Mit Ministerpräsidentin Schwesig habe man nun über die Pläne sprechen wollen, doch die ließ absagen. Zeitliche Gründe vor dem Hintergrund ihrer neuen Funktion als Bundesratspräsidentin (für ein Jahr, seit dem 1. November 2023) ließen eine Stippvisite nach Rügen nicht zu. Nun müssen die LNG-Gegner mit Backhaus vorliebnehmen, denn der soll den Termin nun übernehmen, so der „Nordkurier“ weiter.

Landesregierung im steten Austausch mit Initiative

Regierungssprecher Andreas Timm warb um Verständnis: „Die Ministerpräsidentin nimmt selbstverständlich auch während ihrer Bundesratspräsidentschaft viele Termine in MV wahr.
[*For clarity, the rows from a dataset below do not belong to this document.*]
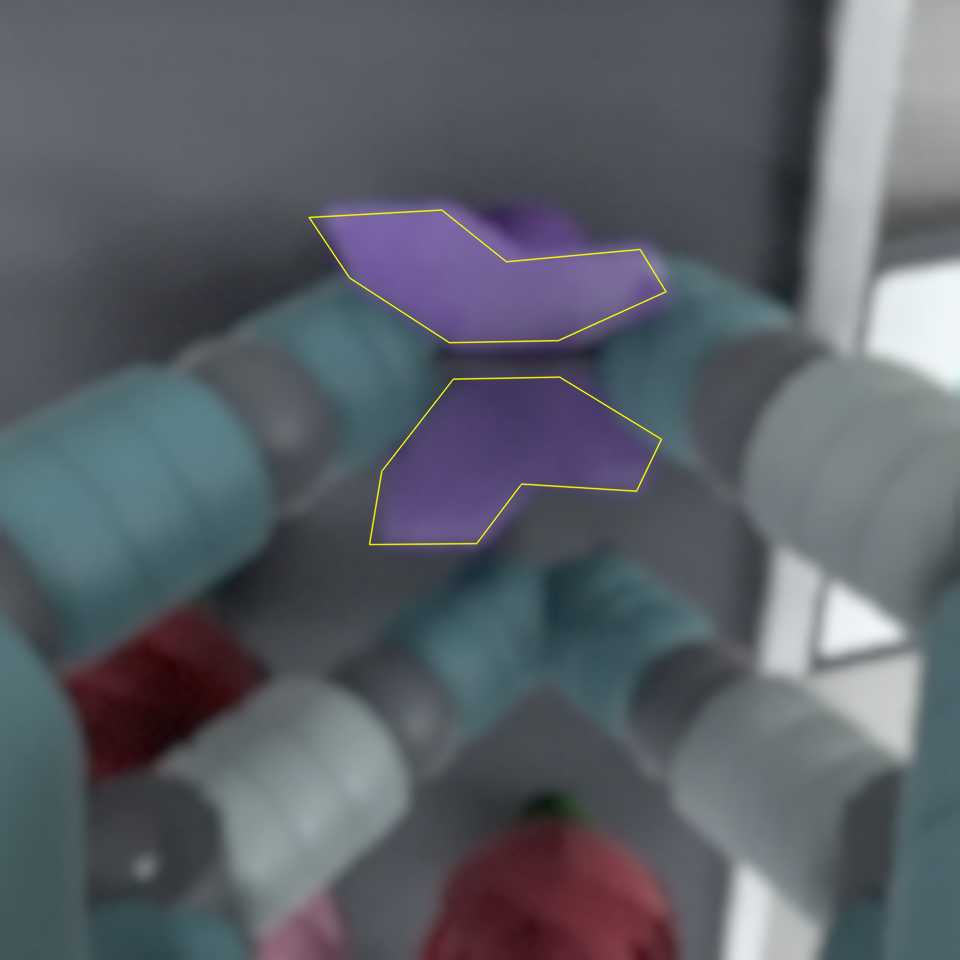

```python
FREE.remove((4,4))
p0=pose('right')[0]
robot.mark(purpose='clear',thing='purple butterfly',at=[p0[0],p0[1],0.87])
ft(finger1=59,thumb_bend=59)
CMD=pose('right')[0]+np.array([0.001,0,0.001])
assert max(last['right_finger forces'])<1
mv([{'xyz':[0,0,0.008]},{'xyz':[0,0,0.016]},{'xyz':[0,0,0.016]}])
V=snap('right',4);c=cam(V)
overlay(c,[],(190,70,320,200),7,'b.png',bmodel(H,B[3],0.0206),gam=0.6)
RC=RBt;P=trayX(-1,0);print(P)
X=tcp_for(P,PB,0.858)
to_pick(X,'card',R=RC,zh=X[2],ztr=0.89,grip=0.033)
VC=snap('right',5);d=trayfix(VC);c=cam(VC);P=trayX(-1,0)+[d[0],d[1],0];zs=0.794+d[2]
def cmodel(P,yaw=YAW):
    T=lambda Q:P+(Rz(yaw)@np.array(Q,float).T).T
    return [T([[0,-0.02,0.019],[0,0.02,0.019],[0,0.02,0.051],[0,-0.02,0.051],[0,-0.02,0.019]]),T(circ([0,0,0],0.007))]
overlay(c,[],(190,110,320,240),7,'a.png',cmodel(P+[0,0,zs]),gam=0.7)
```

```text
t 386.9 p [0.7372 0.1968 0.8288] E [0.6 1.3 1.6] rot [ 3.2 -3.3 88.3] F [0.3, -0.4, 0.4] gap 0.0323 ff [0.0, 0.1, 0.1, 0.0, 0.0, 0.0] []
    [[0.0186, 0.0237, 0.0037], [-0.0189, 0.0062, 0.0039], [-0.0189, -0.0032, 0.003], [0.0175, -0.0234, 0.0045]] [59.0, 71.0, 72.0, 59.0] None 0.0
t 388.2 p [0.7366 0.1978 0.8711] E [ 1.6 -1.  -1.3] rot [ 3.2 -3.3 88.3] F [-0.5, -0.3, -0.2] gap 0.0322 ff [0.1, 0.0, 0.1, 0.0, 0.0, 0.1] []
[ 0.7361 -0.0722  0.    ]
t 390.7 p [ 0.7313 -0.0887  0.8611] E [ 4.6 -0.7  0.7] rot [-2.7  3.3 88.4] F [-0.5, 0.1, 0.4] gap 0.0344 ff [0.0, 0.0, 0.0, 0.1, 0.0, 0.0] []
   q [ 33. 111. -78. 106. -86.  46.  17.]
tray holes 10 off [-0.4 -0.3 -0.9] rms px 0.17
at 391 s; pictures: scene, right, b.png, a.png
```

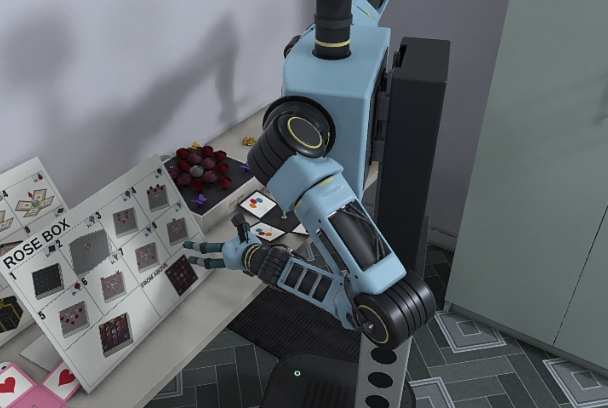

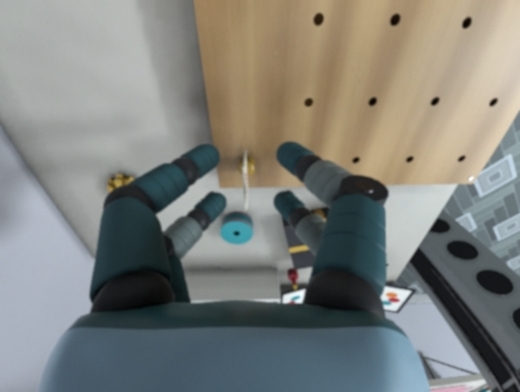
Kommende Woche stehen neben der Kabinettssitzung beispielsweise ein Besuch des Grenzhuses in Schlagsdorf zur Erinnerung an die Öffnung der innerdeutschen Grenze am 9. November, das Wohltätigkeitsessen ,Tischlein Deck Dich‘ und der Unternehmerball Vorpommern auf dem Programm. Wir bekommen allerdings deutlich mehr Terminanfragen, als die Ministerpräsidentin erfüllen kann.“

Sprecher Timm verwies darauf, dass es Terminübernahmen durch Minister auch bisher schon gegeben habe. Und so werde es auch während der Präsidentschaft Schwesigs sein. Der Regierungssprecher betonte zudem, dass die Landesregierung sich in regelmäßigem Austausch mit der Bürgerinitiative befinde.

Die Gespräche führe vor allem der Parlamentarische Staatssekretär für Vorpommern und das östliche Mecklenburg, Heiko Miraß (SPD). Timm erinnerte daran, dass sich die Landesregierung im Bundesrat gegen die Aufnahme von Sassnitz ins LNG-Beschleunigungsgesetz und damit gegen die Pläne von Bundeswirtschaftsminister Robert Habeck (Grüne) ausgesprochen habe. An dieser Haltung habe sich nichts geändert.

Umwelthilfe kritisiert unvollständige Unterlagen

Bereits am Montag, 30. Oktober, hatte Constantin Zerger, Leiter Energie und Klimaschutz bei der Deutschen Umwelthilfe, scharfe Kritik an dem Genehmigungsverfahren geäußert: „Wir haben Dokumente und Protokolle aus Besprechungen der beteiligten Behörden, also Stalu (Staatliche Ämter für Landwirtschaft und Umwelt, Anm. d. Red.), Bergamt Stralsund und Landesumweltministerium eingesehen. Auch interne Vermerke und Aktennotizen aus den genannten Behörden haben wir gelesen.“

Es habe sich dabei gezeigt, dass die Dokumente unvollständig seien. So würden in Protokollen beispielsweise Rechtsgutachten zitiert, die dann aber in den der DUH zugänglich gemachten Dokumenten nicht enthalten seien, erläuterte Zerger.